Sick of Being Skinny Then Build Muscle, Not Fat

Sick of Being Skinny Then Build Muscle, Not Fat

The Fastest Way to Build Muscle – Sick of Being Skinny?

I haven’t met too many guys (or women) who are trying to build muscle really slowly.

It’s human nature to want to see the fastest possible results for the effort you’re putting out, whether you’re talking about bodybuilding, your career or even planting a garden.

Some things need to be done slowly, but others, like building muscle, can be sped up with the right techniques.

There are several factors that go into the fastest way to build muscle, but they can all pretty much fall into one of two categories: either training the muscle or feeding the muscle. If you’re sick of being skinny and ready to add some muscle mass, read on.

 

The Fastest Way to Build Muscle: The Training

For the fastest way to build muscle, you have to address every aspect of training, such as reps, sets, workout duration, rest periods, temp, etc.

All of these components are what goes into a good hypertrophy program and you have to consider each one when you’re designing your program, changing it up, setting your goals, and evaluating your progress.

 

Address Both Strength and Size

It’s also important that your program has both strength-building phases and size-building phases.

The reason for this is that if you’re not building strength, you won’t be able to progress to heavier and heavier weights, which is what you need to build that muscle fast.

So, it’s important to rotate back and forth between strength-focused training and size-focused training. This also keeps your metabolism and muscle memory hopping, which will help you avoid a plateau.

Your protocol may be one of the fastest ways to build muscle, but unless you change it up every so often, it’s going to stop bringing results.

For strength building, the only way to go is to completely immerse yourself in what you’re trying to do.

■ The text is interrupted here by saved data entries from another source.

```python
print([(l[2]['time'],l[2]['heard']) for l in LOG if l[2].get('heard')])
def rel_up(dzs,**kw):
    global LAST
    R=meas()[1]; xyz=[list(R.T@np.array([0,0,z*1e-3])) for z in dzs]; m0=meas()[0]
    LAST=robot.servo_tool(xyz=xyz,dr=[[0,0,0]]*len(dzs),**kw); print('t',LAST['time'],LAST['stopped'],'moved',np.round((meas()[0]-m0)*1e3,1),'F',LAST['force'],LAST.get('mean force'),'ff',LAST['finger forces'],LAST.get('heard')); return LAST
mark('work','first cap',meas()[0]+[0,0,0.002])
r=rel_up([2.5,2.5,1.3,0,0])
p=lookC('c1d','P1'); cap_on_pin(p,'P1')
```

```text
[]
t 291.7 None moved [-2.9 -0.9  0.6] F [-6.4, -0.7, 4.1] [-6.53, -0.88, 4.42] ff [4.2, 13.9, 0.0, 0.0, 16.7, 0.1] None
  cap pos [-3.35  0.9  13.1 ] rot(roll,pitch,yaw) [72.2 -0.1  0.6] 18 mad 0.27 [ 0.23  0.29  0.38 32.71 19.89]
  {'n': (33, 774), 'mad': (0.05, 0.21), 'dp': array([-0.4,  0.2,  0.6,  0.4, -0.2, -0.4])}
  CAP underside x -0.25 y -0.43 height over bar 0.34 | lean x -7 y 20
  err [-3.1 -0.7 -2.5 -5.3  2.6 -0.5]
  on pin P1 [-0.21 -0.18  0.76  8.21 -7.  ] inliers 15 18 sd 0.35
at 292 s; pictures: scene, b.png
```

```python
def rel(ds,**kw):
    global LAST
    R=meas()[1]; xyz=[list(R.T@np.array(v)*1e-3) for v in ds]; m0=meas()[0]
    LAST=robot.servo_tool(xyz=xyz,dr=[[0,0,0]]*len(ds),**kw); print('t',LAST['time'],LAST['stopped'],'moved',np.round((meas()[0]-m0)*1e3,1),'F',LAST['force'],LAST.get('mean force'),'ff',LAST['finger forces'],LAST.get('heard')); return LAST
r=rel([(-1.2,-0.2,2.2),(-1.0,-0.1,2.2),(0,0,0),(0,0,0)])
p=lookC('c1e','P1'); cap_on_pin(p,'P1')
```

You have to devote a lot of time to working out with heavy weights in order to build that strength and progress to heavier weights on a regular basis.

Ybeginners-guide-to-muscle-buildingou may see strength gains every two workouts or it may be every five, depending on your program and your body.

But you need to see regular progress; otherwise, it’s time to change your workout routine.

 

Changing up Your Routine

The longer you’ve been working out, the more frequently you’ll have to change your routine or rotation of routines.

But when you do that, don’t just switch to some new program because you think that anything new will do the job.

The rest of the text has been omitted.